THE SEATTLE PRESS is on the block again. Almost exactly three years after taking over the every-other-week North End community newspaper, owners Tom Herriman and Gretchen Donart have suspended publication.
“We’re not planning to publish again: The paper’s for sale, the staff has been laid off, and we appear to be at the end of the road,” says Herriman. After steady growth in 1999 and 2000, the paper’s revenues dropped this year, he says. “It’s just not something that we can survive.”
Fittingly, the last issue of this incarnation of the paper was the June 13 Fremont Fair edition. The Press started in 1977 as The Fremont Forum, became The North Seattle Press in 1986, and switched to its current moniker in 1994. Over the past decade, the paper was known for its coverage of neighborhood politics and its editorial support of pro-neighborhood candidates for city office. (Full disclosure: I worked at the Press for seven years.) Veteran union activists Herriman and Donart added coverage of union activities (and full-color photography) when they took over the paper in mid-1998.
Who might be interested in taking over the Press? Not the two chains that operate North End community newspapers. Pacific Publishing just combined its two North End papers into a single weekly, and president Tom Haley says he has no interest in acquiring the Press.

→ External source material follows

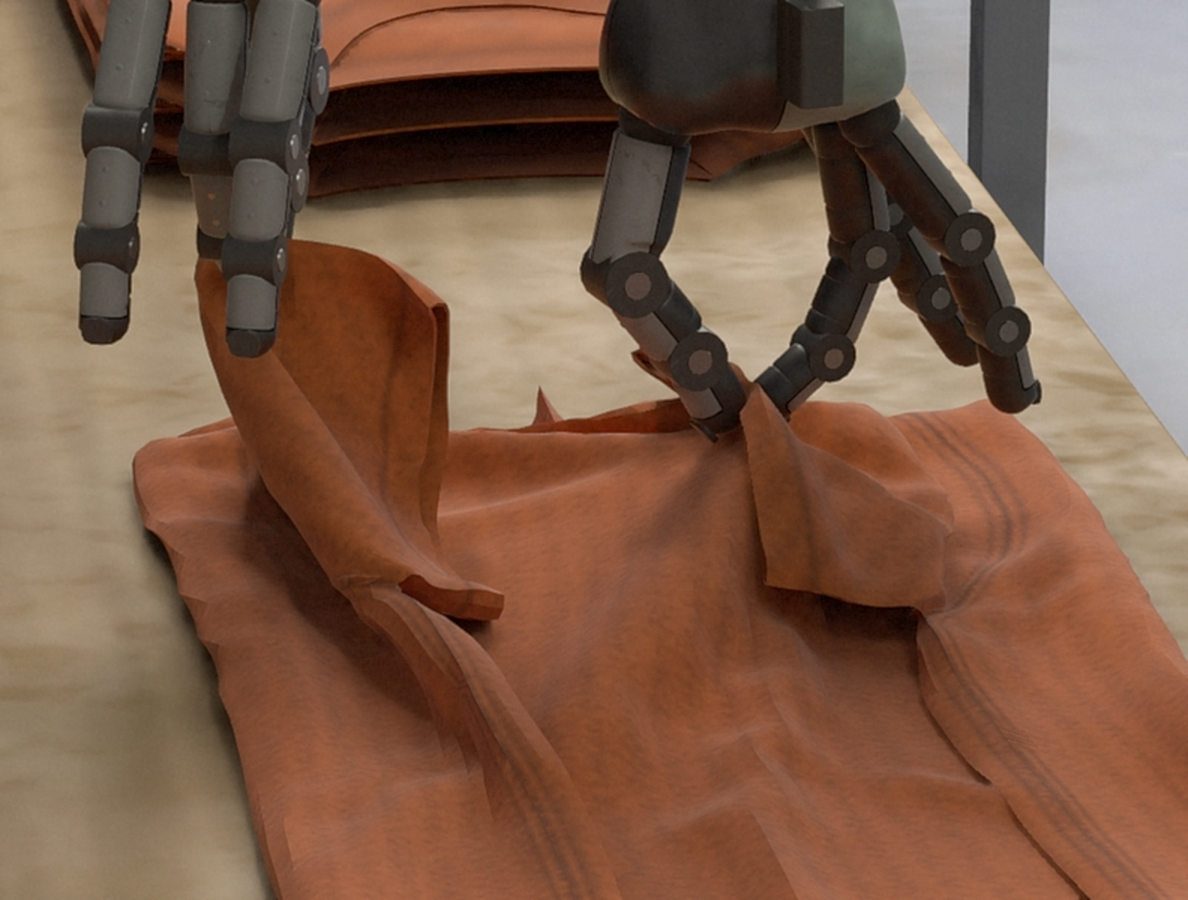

Roger Hollings, general manager for Robinson Newspapers, owners of the Ballard News-Tribune, also says his company won’t make a bid.
Former Press editor Wallis Bolz was rumored to be a possible buyer (she already owns a stake in the business) but says she doesn’t have the time. “In order to buy and run The Seattle Press, you have to work 60 hours a week,” she says. A switch to weekly publication would also be a wise move, she adds.
One possible purchaser: Susan Brehme Park of the Lake City-based monthly Jet City Maven, the only other independent North End community newspaper. The Maven would at least be the sentimental favorite to acquire the paper: Park’s husband and business partner, Clayton, edited both the Forum and the Press in the late 1980s.